The man nodded and unplugged the optic, and Sheen, back at her post, quickly replaced the cover she had removed. By now Pramer had climbed inside the compartment, quickly followed by Layden who retained the essential console, then Sheen. Cormac stepped into the cramped compartment just as the digger arm started moving again. After a moment the earth scoop swung across then in, blocking out the light as it crashed into the slot at the mouth of the compartment. After a moment a greenish hue filled the space as Pramer stuck a chemical light ball to one ceramal wall.

"Can we talk now?" asked Layden.

"Certainly," said Cormac, "but I'd advise against doing it too loudly—there's still ears out there."

"Tell me about the program you used?" Layden was very doubtful that any human could create a program capable of penetrating the security around the dreadnought, for he possessed sufficient expertise to know what it would be up against.

"It was a mutagenic worm," said Cormac. "Carl knew more about it than me. It apparently causes a viral fault to develop in the garage memory, and erasing the fault erases that part of the memory too. The AI will know maintenance was scheduled but the details will be gone."

"The drone?"

"Shares memory with the garage com system—quite primitive. Most of the security in the area is outside these garages."

Layden frowned. "Very useful guy, this Carl."

Cormac pretended anger. "Which is why you people were stupid to try killing him."

"Not my people." Layden held out his hand to Sheen who passed over the screwdriver kit, from which he selected a multidriver with which he started removing the screws securing a panel within the compartment.

"How long?" asked Pramer, while fiddling with his artificial hand.

"Twenty minutes," Cormac replied. "Then this dozer sets out to shove a spill away from the north side of the ship. Despite its supposed fault it'll be used because only the dozer blade will be needed, not the digger arms."

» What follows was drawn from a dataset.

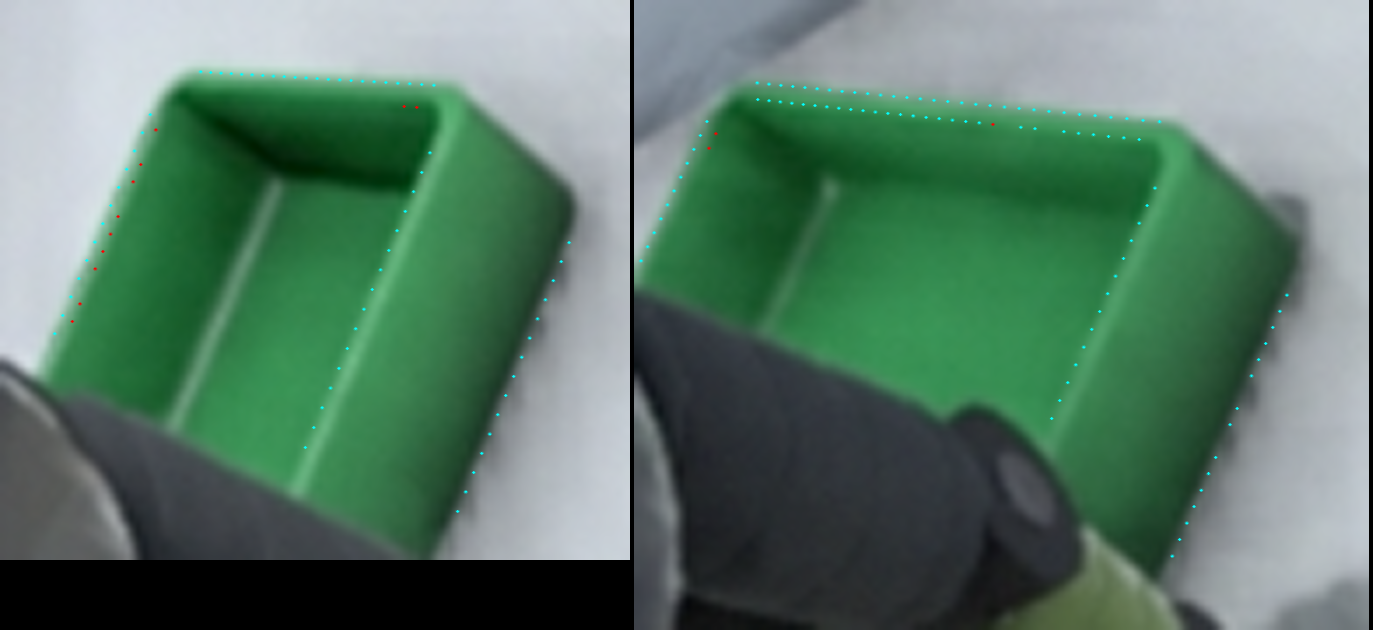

Cormac sat down with his back against one wall. All the others made themselves comfortable too then fell into desultory silence. Cormac closed his eyes and tried to force himself to relax, or to at least display a veneer of that state. But inside he was tightly wound, both scared and elated, all too aware that at any moment this could all go badly wrong and he could end up dead. He had never felt so alive.

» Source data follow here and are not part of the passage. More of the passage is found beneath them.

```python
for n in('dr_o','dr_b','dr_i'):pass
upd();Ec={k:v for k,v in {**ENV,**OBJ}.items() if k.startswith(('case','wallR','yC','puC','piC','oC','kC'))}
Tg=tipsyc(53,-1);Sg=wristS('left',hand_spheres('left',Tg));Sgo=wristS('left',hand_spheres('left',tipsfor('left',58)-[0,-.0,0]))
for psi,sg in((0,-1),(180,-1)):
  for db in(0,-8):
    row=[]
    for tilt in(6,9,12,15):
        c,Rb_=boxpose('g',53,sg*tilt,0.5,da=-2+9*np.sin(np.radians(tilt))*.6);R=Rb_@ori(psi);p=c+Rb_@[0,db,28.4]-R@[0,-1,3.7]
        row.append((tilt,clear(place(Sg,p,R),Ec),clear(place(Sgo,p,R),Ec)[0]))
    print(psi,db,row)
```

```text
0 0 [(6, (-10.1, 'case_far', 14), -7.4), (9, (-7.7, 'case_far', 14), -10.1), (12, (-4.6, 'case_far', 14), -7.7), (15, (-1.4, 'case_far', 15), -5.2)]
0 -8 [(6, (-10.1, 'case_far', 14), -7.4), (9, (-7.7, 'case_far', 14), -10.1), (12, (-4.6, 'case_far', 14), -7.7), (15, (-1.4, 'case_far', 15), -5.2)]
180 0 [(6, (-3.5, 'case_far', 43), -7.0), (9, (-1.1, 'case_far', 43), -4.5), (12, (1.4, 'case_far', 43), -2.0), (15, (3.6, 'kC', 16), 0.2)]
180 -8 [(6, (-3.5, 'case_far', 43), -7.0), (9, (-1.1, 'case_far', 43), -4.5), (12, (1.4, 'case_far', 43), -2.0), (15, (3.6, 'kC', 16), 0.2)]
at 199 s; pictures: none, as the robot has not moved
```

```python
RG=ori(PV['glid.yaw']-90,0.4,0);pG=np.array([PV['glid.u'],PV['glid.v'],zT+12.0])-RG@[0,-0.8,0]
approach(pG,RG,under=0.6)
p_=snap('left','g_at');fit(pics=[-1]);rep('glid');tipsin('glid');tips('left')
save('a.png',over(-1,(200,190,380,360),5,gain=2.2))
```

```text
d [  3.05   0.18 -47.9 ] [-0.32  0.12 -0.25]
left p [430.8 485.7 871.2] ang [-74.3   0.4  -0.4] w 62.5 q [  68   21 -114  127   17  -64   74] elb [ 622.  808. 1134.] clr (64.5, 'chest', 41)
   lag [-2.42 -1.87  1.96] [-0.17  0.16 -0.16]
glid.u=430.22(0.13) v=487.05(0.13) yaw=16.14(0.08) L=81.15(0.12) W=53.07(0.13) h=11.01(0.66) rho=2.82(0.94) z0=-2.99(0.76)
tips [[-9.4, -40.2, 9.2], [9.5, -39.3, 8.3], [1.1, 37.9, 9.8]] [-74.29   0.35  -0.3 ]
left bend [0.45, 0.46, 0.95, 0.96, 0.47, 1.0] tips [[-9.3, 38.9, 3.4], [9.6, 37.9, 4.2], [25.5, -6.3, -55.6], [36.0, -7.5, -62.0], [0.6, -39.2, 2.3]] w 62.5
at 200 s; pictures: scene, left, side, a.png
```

"What are you going to do with them?" asked Layden.

It took Cormac a moment to realise the question had been directed at him. He opened his eyes and saw that all three of them were gazing at him as they awaited his reply. He could have shrugged this off mercenary style and said that was none of his concern, but he too was supposed to be a Separatist, he too was supposed to be a fighter for the Cause.